30 1 Nephi 1:4 How does the Book of Mormon start out? In the first year of King Zedekiah. Well, Zedekiah was put in by Necho II. His name wasn’t Zedekiah; Necho II, the Pharaoh, gave him that name. The king of Egypt put him in, who is Necho II. How could Necho II do it? Because he had a lot of money. Where did he get it? He got it from Gyges. Who was Gyges? He was the big man in Sardis, which was the capital of Lydia where they had just invented money (it had been coined in the eighth century). Don’t think that didn’t make a difference. Money was necessary; the situation required it. That freed everybody to go in and do pretty much what they wanted to.

30 What happened to the sacral kingship in 600 B.C., what wiped them out? Now we have to go into a little Geopolitics here. This is important because it goes on all the time. Notice, it can only happen in Palestine which is the cockpit of the world. It is today, and it always was. It was in Lehi’s time and before in 1200 B.C. Why? Because that is the only place in the world where the sea invades the land mass to a great extent. See, it goes right into the middle of the great European/African mass that comes together.
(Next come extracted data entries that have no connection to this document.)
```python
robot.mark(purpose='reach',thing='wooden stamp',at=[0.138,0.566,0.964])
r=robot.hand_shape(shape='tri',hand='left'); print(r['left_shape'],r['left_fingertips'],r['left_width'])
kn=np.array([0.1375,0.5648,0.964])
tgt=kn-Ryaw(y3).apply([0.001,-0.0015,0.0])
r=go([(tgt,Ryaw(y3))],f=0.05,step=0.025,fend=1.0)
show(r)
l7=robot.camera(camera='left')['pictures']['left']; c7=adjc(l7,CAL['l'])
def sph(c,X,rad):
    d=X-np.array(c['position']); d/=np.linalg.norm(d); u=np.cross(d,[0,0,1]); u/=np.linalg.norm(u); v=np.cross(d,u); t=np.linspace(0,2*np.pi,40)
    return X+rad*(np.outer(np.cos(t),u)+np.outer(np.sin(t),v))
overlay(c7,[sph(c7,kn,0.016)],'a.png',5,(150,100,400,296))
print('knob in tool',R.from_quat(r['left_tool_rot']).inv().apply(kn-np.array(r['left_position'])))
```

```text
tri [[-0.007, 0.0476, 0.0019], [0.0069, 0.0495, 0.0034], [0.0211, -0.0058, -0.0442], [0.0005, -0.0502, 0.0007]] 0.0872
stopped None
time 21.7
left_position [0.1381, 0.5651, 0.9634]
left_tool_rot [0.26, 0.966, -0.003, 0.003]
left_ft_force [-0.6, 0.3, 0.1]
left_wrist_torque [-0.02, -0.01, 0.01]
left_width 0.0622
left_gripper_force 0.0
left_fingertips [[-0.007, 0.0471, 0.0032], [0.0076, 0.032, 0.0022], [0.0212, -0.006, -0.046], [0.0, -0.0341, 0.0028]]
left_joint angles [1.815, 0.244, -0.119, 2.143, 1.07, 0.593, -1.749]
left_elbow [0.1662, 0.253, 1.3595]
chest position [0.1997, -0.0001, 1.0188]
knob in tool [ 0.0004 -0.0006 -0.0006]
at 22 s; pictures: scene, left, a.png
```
31 This is called Geopolitics, and it’s what pushed Hitler into World War II. We wouldn’t have had World War II if it weren’t for Geopolitics. Well, his idea was that it was behind everything—the doctrine of Geopolitics. It’s good we have this here because this shows the role that Palestine plays—why this is so extremely important along here. Geopolitics was invented by Alfred MacKinder, a Scottish geographer, in the early twentieth century. It was taken up by Karl Haushofer who was Hitler’s official geographer. The theory was very plain. It had already been expounded long ago. Well, it’s this idea: Central Asia is controlled by the land people—the great land mass of Central Asia. It’s called the Asiatic Shield. The shield is that part which is covered by snow about half the year, so you can see it from space. It’s shaped like a shield too. Here are the great people of the plains. This is the clock, the driving force of history. Whenever there is trouble, it begins there. Why does it begin there? Because these are nomads in the vast, central part of Asia, living on grass. Their economy, therefore, is quite sensitive. It’s a marginal economy. In a bad year they have to move, and they are able to move because they are nomads. They tour all the time. And where do they go? Naturally, they move to the richer and more prosperous civilizations on the periphery. All the world civilizations lie on the periphery—in India, in Egypt, and in Europe. Notice, in every case there is a literal wall; they build a literal wall to keep the nomads out.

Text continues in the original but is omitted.